Primary Care & COVID-19: Week 2 Survey

Primary care practices on their response to the COVID-19 crisis
Corona Virus

The coronavirus is having a major impact on the U.S. health care system—including primary care. To track the impact of the coronavirus and what is needed to respond, the Primary Care Collaborative partnering with the Larry A. Green Center to conduct a weekly survey of primary care practices on their responses to the COVID-19 crisis. The goal of this effort is to regularly assess primary care’s ability to evaluate and manage patients in the midst of COVID-19 and to consider policy implications going forward. 

Check back weekly for the latest survey results and updates.
For last week's data, see Week 1 Results.

Who replied to the survey in Week 2?

Over 500 primary care physicians, nurse practitioners, and PAs took the survey in week two. Respondents spanned an even wider cross-section of the country this week, covering 48 states plus Puerto Rico and the Virgin Islands. A third own their practice, and nearly three-quarters (72%) work at a practice with more than three clinicians. Respondents ranged among practice types, including rural (17%), community health centers (18%), and practices associated with an academic medical center (34%). 

Results at a glance

Little change was seen from last week in terms of testing capabilities. 43% of respondents still report no capacity to test patients for COVID-19 at their practice; another 39% report having capacity to test based on CDC guidelines/restrictions only. 
The percentage of respondents reporting “severe impact” on their practices doubled since last week. Nearly half (49%) reported that their practice was experiencing “severe impact” (the highest possible response) due to the current status of COVID-19, up from 21% the week before. Another 27% report “close to severe” impact. 
The biggest stressors on practices are now: 1) reduced well/chronic visits and 2) staffing shortages due to staff illness/self-quarantine .  
  • Nearly 90% of respondents report that their practice has had to limit well/chronic visits; though fewer (7%) now report sick visit availability as a problem. 
  • Respondents are increasingly reporting clinician/staff absences due to sickness/self-quarantine as a stressor on their practices: 46% report clinicians out; 45% report nursing staff out; and 30% report front desk staff out. Each of these percentages are double or more from absences reported in last week’s survey. 
As telehealth takes a more prominent role, respondents report high patient amenability to virtual services but much less certainty on how those services will be paid for. 
  • 83% of respondents say patients are accepting of telehealth visits, and nearly half of respondents plan to continue using telehealth after the COVID crisis is controlled. 
  • Payment for telehealth varies: 62% report that these services are reimbursable by insurance; 52% report that they are reimbursable by Medicaid. 
  • A third of respondents do not know how their telehealth services will be paid for. 
Still, uptake of virtual services appeared to be slow as of the close of the week 2 survey: 
  • 70% of respondents work at practices with NO e-visits, and 60% work at practices with NO use of video visits.  
  • Over a third work at practices with NO patient portal/secure messaging. 
Only 46% of respondents reported that they believe the majority (60% or more) of their office visits/contacts are reimbursable.   

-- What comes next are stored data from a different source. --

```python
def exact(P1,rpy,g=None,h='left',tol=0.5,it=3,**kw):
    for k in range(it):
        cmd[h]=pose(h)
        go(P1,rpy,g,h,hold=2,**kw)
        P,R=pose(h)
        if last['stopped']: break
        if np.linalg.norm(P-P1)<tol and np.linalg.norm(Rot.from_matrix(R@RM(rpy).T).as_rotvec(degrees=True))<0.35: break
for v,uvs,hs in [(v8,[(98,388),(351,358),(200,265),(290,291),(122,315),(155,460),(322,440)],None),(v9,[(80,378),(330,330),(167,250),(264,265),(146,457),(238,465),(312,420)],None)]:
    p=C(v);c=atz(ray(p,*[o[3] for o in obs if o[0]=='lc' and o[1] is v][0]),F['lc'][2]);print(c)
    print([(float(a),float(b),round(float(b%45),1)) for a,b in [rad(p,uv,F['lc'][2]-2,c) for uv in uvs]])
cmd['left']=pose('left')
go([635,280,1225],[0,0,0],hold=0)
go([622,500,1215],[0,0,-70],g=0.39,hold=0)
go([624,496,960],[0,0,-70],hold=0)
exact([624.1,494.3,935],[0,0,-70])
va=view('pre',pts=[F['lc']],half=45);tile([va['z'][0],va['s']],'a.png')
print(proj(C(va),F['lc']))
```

Voices from the Primary Care Frontlines

235 respondents in week 2 included open text comments.

Half of the comments highlighted the lack of vital supplies for clinicians as a serious concern.

“We stopped doing patient visits last Monday due to lack of PPE [personal protective equipment].” (Oregon)
“Not enough protective equipment. Front line doctors are going to die because we are being sent out to fight something we cannot see, we cannot treat, & we cannot test for without the PPE necessary to protect ourselves.” (Virginia)

Many other comments described financial strain on practices that has, or will, lead to closures.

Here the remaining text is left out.